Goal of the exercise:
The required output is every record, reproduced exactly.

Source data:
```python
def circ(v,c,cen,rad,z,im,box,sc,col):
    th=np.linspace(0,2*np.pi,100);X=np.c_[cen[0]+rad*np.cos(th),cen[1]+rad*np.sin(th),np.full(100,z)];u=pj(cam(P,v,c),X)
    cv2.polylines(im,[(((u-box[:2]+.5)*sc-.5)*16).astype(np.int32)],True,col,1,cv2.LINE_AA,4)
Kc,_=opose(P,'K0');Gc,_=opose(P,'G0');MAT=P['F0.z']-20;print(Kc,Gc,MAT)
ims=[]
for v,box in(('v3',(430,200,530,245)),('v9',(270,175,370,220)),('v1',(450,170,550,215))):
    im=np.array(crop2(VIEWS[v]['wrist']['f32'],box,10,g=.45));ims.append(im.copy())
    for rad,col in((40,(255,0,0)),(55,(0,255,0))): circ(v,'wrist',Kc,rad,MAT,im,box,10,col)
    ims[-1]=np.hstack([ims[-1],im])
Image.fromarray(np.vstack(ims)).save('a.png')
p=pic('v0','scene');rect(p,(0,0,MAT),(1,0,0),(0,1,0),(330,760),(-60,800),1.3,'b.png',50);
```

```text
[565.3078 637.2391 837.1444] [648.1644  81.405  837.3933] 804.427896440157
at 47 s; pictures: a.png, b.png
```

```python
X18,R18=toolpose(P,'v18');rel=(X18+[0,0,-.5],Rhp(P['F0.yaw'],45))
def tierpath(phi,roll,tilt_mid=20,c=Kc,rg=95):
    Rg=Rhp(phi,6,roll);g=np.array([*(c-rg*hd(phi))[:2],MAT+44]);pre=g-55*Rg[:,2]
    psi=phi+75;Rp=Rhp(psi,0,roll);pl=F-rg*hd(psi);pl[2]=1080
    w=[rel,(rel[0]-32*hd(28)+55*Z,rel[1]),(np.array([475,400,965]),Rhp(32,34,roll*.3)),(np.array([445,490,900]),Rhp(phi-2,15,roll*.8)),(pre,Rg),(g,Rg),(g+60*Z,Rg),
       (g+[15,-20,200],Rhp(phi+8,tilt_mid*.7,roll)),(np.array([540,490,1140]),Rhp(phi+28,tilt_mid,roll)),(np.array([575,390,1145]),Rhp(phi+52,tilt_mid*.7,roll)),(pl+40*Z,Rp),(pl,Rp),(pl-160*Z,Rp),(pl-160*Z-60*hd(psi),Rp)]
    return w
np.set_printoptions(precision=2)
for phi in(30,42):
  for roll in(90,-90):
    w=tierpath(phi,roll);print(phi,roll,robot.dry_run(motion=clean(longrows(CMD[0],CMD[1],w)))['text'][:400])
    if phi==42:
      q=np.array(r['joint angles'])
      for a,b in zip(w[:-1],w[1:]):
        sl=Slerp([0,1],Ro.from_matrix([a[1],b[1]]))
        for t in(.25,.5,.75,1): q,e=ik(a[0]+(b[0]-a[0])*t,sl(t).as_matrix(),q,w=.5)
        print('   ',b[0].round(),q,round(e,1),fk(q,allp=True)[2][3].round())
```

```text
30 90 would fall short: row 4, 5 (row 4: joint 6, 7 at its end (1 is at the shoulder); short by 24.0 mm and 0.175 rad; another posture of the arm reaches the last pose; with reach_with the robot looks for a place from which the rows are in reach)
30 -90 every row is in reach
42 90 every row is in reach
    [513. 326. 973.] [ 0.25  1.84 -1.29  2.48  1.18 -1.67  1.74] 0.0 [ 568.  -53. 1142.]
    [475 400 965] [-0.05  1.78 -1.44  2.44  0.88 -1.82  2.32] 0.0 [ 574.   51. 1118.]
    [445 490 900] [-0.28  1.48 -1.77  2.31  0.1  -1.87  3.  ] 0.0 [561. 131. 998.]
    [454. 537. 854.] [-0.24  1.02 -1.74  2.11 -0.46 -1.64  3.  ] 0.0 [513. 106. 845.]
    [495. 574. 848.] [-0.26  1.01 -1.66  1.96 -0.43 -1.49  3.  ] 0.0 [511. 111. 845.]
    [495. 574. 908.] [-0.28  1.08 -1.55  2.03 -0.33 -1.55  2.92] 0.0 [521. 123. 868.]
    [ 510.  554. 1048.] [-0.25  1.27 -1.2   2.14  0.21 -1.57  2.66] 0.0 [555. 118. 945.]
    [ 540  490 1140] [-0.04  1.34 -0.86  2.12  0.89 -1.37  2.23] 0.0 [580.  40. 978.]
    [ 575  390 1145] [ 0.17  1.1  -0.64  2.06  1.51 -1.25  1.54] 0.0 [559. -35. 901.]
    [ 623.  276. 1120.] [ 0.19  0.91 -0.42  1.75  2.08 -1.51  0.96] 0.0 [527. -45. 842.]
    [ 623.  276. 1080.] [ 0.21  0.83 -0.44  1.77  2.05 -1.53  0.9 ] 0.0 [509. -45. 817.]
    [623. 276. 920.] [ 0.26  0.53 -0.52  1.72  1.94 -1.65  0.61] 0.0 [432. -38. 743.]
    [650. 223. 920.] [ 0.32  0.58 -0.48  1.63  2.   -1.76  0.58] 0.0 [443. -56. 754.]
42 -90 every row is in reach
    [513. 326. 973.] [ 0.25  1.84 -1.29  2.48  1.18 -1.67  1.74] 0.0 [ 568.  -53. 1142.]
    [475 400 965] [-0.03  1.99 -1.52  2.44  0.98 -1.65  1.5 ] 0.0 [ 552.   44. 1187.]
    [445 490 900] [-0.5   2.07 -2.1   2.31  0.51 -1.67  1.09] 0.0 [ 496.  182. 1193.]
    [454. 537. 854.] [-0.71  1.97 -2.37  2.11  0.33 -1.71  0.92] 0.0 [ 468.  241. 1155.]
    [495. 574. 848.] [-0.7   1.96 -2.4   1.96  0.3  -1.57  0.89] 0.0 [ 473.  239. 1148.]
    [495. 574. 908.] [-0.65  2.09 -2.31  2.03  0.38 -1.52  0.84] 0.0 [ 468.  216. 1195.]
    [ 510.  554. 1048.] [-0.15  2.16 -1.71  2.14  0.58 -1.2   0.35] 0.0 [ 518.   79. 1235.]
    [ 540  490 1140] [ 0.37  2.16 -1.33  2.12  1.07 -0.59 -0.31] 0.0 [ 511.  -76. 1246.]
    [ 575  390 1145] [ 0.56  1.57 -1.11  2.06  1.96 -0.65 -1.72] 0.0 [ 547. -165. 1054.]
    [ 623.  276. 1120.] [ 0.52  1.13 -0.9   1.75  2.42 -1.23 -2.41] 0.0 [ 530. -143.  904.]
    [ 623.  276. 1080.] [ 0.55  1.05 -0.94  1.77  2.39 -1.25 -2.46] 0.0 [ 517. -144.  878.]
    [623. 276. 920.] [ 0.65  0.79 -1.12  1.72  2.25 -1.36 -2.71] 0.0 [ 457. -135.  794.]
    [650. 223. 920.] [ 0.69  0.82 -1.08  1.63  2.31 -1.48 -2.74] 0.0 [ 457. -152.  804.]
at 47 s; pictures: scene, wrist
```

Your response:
```python
def circ(v,c,cen,rad,z,im,box,sc,col):
    th=np.linspace(0,2*np.pi,100);X=np.c_[cen[0]+rad*np.cos(th),cen[1]+rad*np.sin(th),np.full(100,z)];u=pj(cam(P,v,c),X)
    cv2.polylines(im,[(((u-box[:2]+.5)*sc-.5)*16).astype(np.int32)],True,col,1,cv2.LINE_AA,4)
Kc,_=opose(P,'K0');Gc,_=opose(P,'G0');MAT=P['F0.z']-20;print(Kc,Gc,MAT)
ims=[]
for v,box in(('v3',(430,200,530,245)),('v9',(270,175,370,220)),('v1',(450,170,550,215))):
    im=np.array(crop2(VIEWS[v]['wrist']['f32'],box,10,g=.45));ims.append(im.copy())
    for rad,col in((40,(255,0,0)),(55,(0,255,0))): circ(v,'wrist',Kc,rad,MAT,im,box,10,col)
    ims[-1]=np.hstack([ims[-1],im])
Image.fromarray(np.vstack(ims)).save('a.png')
p=pic('v0','scene');rect(p,(0,0,MAT),(1,0,0),(0,1,0),(330,760),(-60,800),1.3,'b.png',50);
```

```text
[565.3078 637.2391 837.1444] [648.1644  81.405  837.3933] 804.427896440157
at 47 s; pictures: a.png, b.png
```

```python
X18,R18=toolpose(P,'v18');rel=(X18+[0,0,-.5],Rhp(P['F0.yaw'],45))
def tierpath(phi,roll,tilt_mid=20,c=Kc,rg=95):
    Rg=Rhp(phi,6,roll);g=np.array([*(c-rg*hd(phi))[:2],MAT+44]);pre=g-55*Rg[:,2]
    psi=phi+75;Rp=Rhp(psi,0,roll);pl=F-rg*hd(psi);pl[2]=1080
    w=[rel,(rel[0]-32*hd(28)+55*Z,rel[1]),(np.array([475,400,965]),Rhp(32,34,roll*.3)),(np.array([445,490,900]),Rhp(phi-2,15,roll*.8)),(pre,Rg),(g,Rg),(g+60*Z,Rg),
       (g+[15,-20,200],Rhp(phi+8,tilt_mid*.7,roll)),(np.array([540,490,1140]),Rhp(phi+28,tilt_mid,roll)),(np.array([575,390,1145]),Rhp(phi+52,tilt_mid*.7,roll)),(pl+40*Z,Rp),(pl,Rp),(pl-160*Z,Rp),(pl-160*Z-60*hd(psi),Rp)]
    return w
np.set_printoptions(precision=2)
for phi in(30,42):
  for roll in(90,-90):
    w=tierpath(phi,roll);print(phi,roll,robot.dry_run(motion=clean(longrows(CMD[0],CMD[1],w)))['text'][:400])
    if phi==42:
      q=np.array(r['joint angles'])
      for a,b in zip(w[:-1],w[1:]):
        sl=Slerp([0,1],Ro.from_matrix([a[1],b[1]]))
        for t in(.25,.5,.75,1): q,e=ik(a[0]+(b[0]-a[0])*t,sl(t).as_matrix(),q,w=.5)
        print('   ',b[0].round(),q,round(e,1),fk(q,allp=True)[2][3].round())
```

```text
30 90 would fall short: row 4, 5 (row 4: joint 6, 7 at its end (1 is at the shoulder); short by 24.0 mm and 0.175 rad; another posture of the arm reaches the last pose; with reach_with the robot looks for a place from which the rows are in reach)
30 -90 every row is in reach
42 90 every row is in reach
    [513. 326. 973.] [ 0.25  1.84 -1.29  2.48  1.18 -1.67  1.74] 0.0 [ 568.  -53. 1142.]
    [475 400 965] [-0.05  1.78 -1.44  2.44  0.88 -1.82  2.32] 0.0 [ 574.   51. 1118.]
    [445 490 900] [-0.28  1.48 -1.77  2.31  0.1  -1.87  3.  ] 0.0 [561. 131. 998.]
    [454. 537. 854.] [-0.24  1.02 -1.74  2.11 -0.46 -1.64  3.  ] 0.0 [513. 106. 845.]
    [495. 574. 848.] [-0.26  1.01 -1.66  1.96 -0.43 -1.49  3.  ] 0.0 [511. 111. 845.]
    [495. 574. 908.] [-0.28  1.08 -1.55  2.03 -0.33 -1.55  2.92] 0.0 [521. 123. 868.]
    [ 510.  554. 1048.] [-0.25  1.27 -1.2   2.14  0.21 -1.57  2.66] 0.0 [555. 118. 945.]
    [ 540  490 1140] [-0.04  1.34 -0.86  2.12  0.89 -1.37  2.23] 0.0 [580.  40. 978.]
    [ 575  390 1145] [ 0.17  1.1  -0.64  2.06  1.51 -1.25  1.54] 0.0 [559. -35. 901.]
    [ 623.  276. 1120.] [ 0.19  0.91 -0.42  1.75  2.08 -1.51  0.96] 0.0 [527. -45. 842.]
    [ 623.  276. 1080.] [ 0.21  0.83 -0.44  1.77  2.05 -1.53  0.9 ] 0.0 [509. -45. 817.]
    [623. 276. 920.] [ 0.26  0.53 -0.52  1.72  1.94 -1.65  0.61] 0.0 [432. -38. 743.]
    [650. 223. 920.] [ 0.32  0.58 -0.48  1.63  2.   -1.76  0.58] 0.0 [443. -56. 754.]
42 -90 every row is in reach
    [513. 326. 973.] [ 0.25  1.84 -1.29  2.48  1.18 -1.67  1.74] 0.0 [ 568.  -53. 1142.]
    [475 400 965] [-0.03  1.99 -1.52  2.44  0.98 -1.65  1.5 ] 0.0 [ 552.   44. 1187.]
    [445 490 900] [-0.5   2.07 -2.1   2.31  0.51 -1.67  1.09] 0.0 [ 496.  182. 1193.]
    [454. 537. 854.] [-0.71  1.97 -2.37  2.11  0.33 -1.71  0.92] 0.0 [ 468.  241. 1155.]
    [495. 574. 848.] [-0.7   1.96 -2.4   1.96  0.3  -1.57  0.89] 0.0 [ 473.  239. 1148.]
    [495. 574. 908.] [-0.65  2.09 -2.31  2.03  0.38 -1.52  0.84] 0.0 [ 468.  216. 1195.]
    [ 510.  554. 1048.] [-0.15  2.16 -1.71  2.14  0.58 -1.2   0.35] 0.0 [ 518.   79. 1235.]
    [ 540  490 1140] [ 0.37  2.16 -1.33  2.12  1.07 -0.59 -0.31] 0.0 [ 511.  -76. 1246.]
    [ 575  390 1145] [ 0.56  1.57 -1.11  2.06  1.96 -0.65 -1.72] 0.0 [ 547. -165. 1054.]
    [ 623.  276. 1120.] [ 0.52  1.13 -0.9   1.75  2.42 -1.23 -2.41] 0.0 [ 530. -143.  904.]
    [ 623.  276. 1080.] [ 0.55  1.05 -0.94  1.77  2.39 -1.25 -2.46] 0.0 [ 517. -144.  878.]
    [623. 276. 920.] [ 0.65  0.79 -1.12  1.72  2.25 -1.36 -2.71] 0.0 [ 457. -135.  794.]
    [650. 223. 920.] [ 0.69  0.82 -1.08  1.63  2.31 -1.48 -2.74] 0.0 [ 457. -152.  804.]
at 47 s; pictures: scene, wrist
```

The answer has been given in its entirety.